Numericable déchaine les foudres de la CNIL pour avoir dénoncé à tort un abonné

Il ne fait pas bon se retrouver victime d’une erreur d’identification de son adresse réseau, ainsi que l’a vécu à ses dépens un abonné de Numericable mis en cause par la Hadopi et les services judiciaires.

A cause du dysfonctionnement d’une application développée par Numericable pour traiter automatiquement les demandes de la Hadopi et des services judiciaires, un abonné du fournisseur d’accès Internet a été, en 2013 et 2014, accusé par erreur de délit de contrefaçon et mis en cause dans des enquêtes de police, dont l’une concernait des faits de pornographie. Saisi de l’affaire par l’Hadopi, la CNIL a découvert ce qui s’était passé et décidé de sanctionner Numericable par un avertissement public.
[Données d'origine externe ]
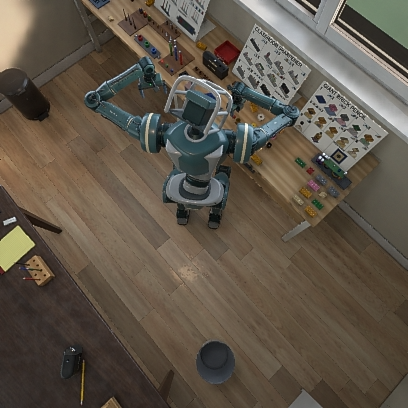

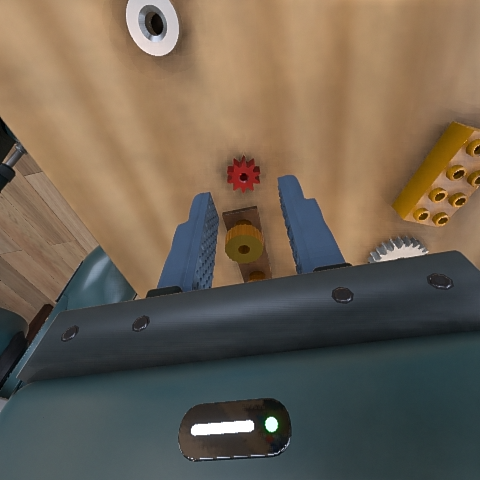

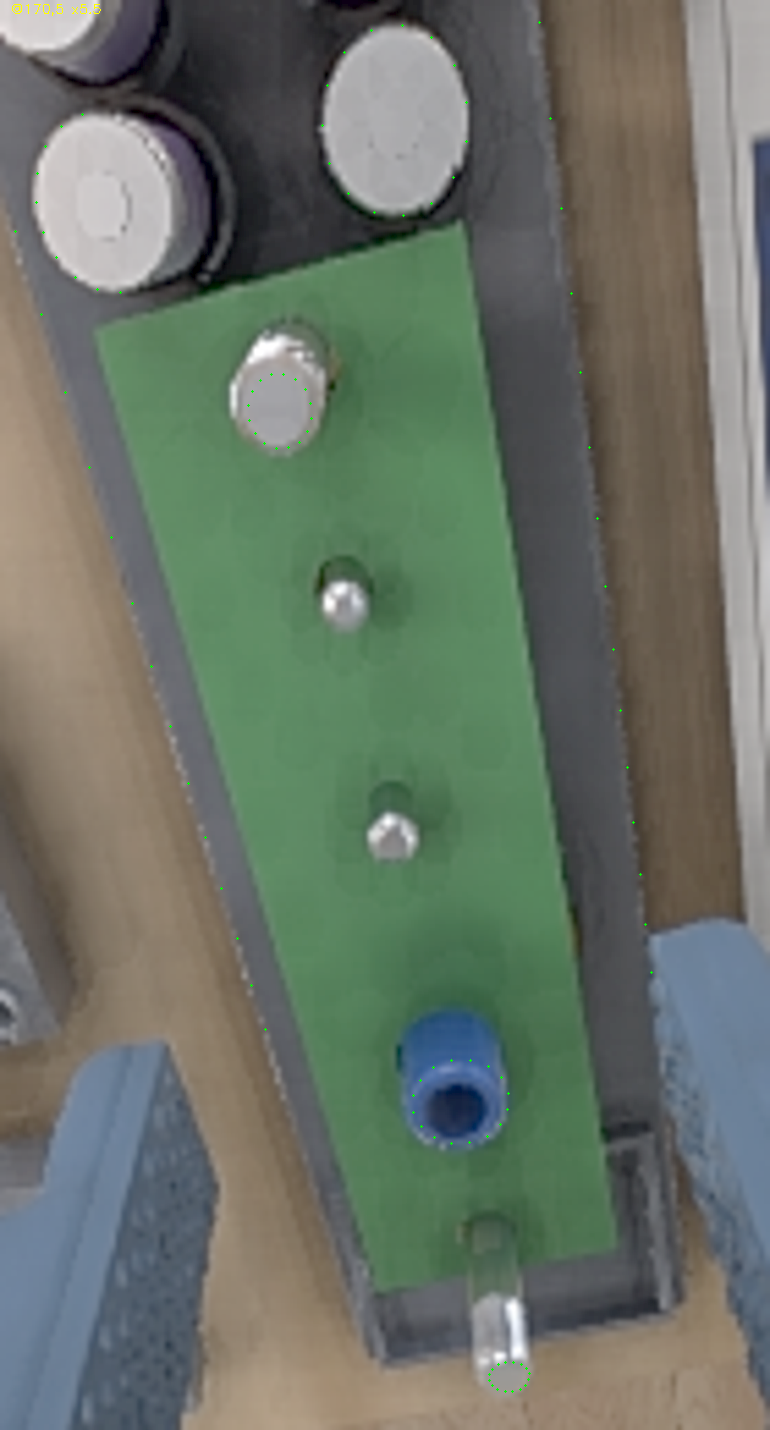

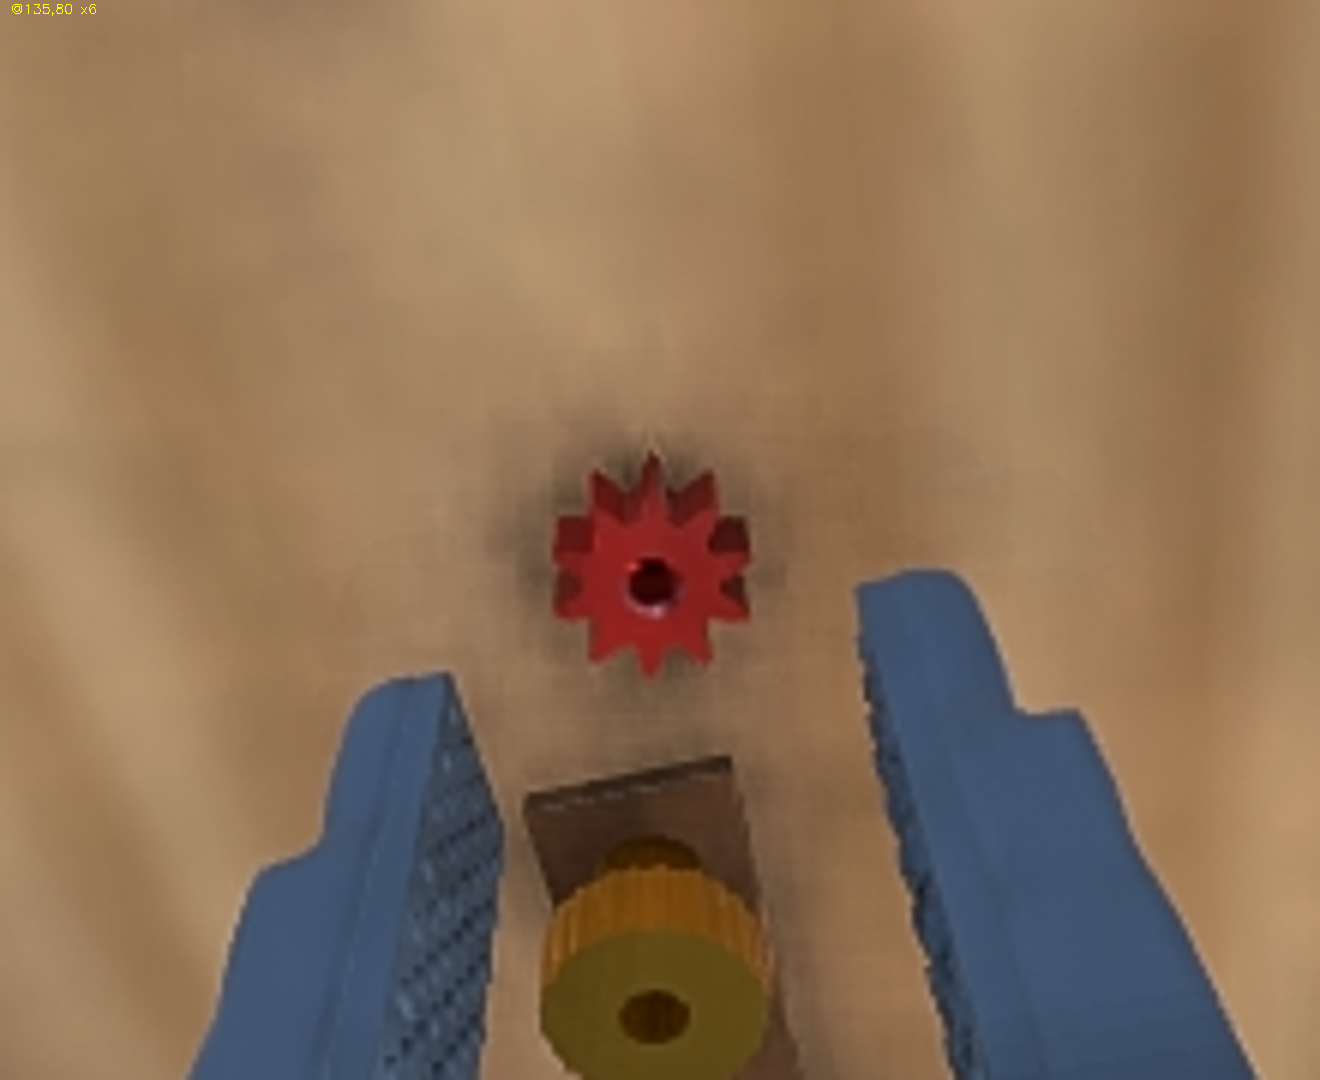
C’est une situation cauchemardesque dans laquelle personne ne voudrait se trouver qu’a vécue pendant près de deux ans un abonné à Numéricable et que vient aujourd’hui de sanctionner la CNIL par un avertissement public. Entre le 26 janvier et le 15 avril 2013, le fournisseur d’accès Internet a communiqué à tort l’identité de cet abonné à la Hadopi, qu’il avait identifié par erreur à 1 531 reprises. Il l’a fait sur la base des informations que lui fournissait une application qu’il avait développée pour traiter automatiquement les demandes, émanant non seulement de la Haute autorité pour la diffusion des oeuvres et la protection des droits sur Internet, mais aussi des services de police et de gendarmerie.

L’abonné s’est ainsi non seulement retrouvé accusé du délit de contrefaçon mais également mis en cause dans des enquêtes pénales dont l’une visait de faits de pédopornographie, déplore vivement la CNIL. L’internaute a ainsi « fait l’objet de nombreuses perquisitions à son domicile et de plusieurs saisies de ses équipements informatiques ». Par la suite, l’enquête préliminaire conduite par le parquet a révélé que le client de Numericable avait été identifié à tort par la société « en raison d’un dysfonctionnement informatique récurrent », souligne la déclaration établie par la formation restreinte de la CNIL qui a examiné le dossier.

Numericable aurait dû vérifier l’exactitude des données

Un logiciel développé par le fournisseur d’accès Internet traitait de façon automatisée les demandes d’identification des adresses IP que lui adressaient la Hadopi et les forces de l’ordre. Son outil associait les adresses IP transmises par les autorités administratives ou judiciaires aux adresses MAC de ses abonnés, ces dernières permettant d’identifier de façon unique un équipement sur un réseau local. Lorsque l’application n’arrivait pas à associer une adresse IP à une adresse MAC, elle renvoyait par défaut vers des adresses MAC composée d’une suite de zéros, explique la CNIL dans sa déclaration. « Or, la société a enregistré sous cette valeur les adresses MAC correspondant aux équipements de plusieurs abonnés », précise-t-elle. C’est ce qui a conduit à identifier indûment les coordonnées de la même personne plus de 1 500 fois. Par ailleurs, « à 7 reprises, entre le 28 janvier et le 11 février 2014, son identité a été de la même façon transmise par erreur à des services de police et de gendarmerie en réponse à des réquisitions judiciaires ».

En avril 2015, la CNIL a effectué un contrôle auprès de Numericable et recueilli également par la suite les éléments établissant ce qui s’était passé. Elle a décidé en novembre d’engager une procédure de sanction à l’encontre du FAI pour manquement à la loi « Informatique et Libertés », assortie d’un avertissement public. Il est reproché à Numericable de ne pas avoir veillé à l’exactitude des données à caractère personnel de ses abonnés « en violation de l’article 6-4° de la loi n°78_17 du 6 janvier 1978 », pointe la CNIL. Cet article stipule notamment que « les mesures appropriées doivent être prises pour que les données inexactes ou incomplètes au regard des finalités pour lesquelles elles sont collectées ou traitées soient effacées ou rectifiées ». Pour sa défense, Numericable a fait valoir le volume considérable de demandes à traiter en provenance de l’Hadopi, ce qui l’a obligé à automatiser sa procédure d’identification des adresses IP. D’où la difficulté à repérer les anomalies.

L’abonné, injustement mis en cause pendant près de deux ans, a subi « un préjudice important », souligne la CNIL qui ne précise pas dans sa délibération de quelle façon une réparation pourrait lui être apportée.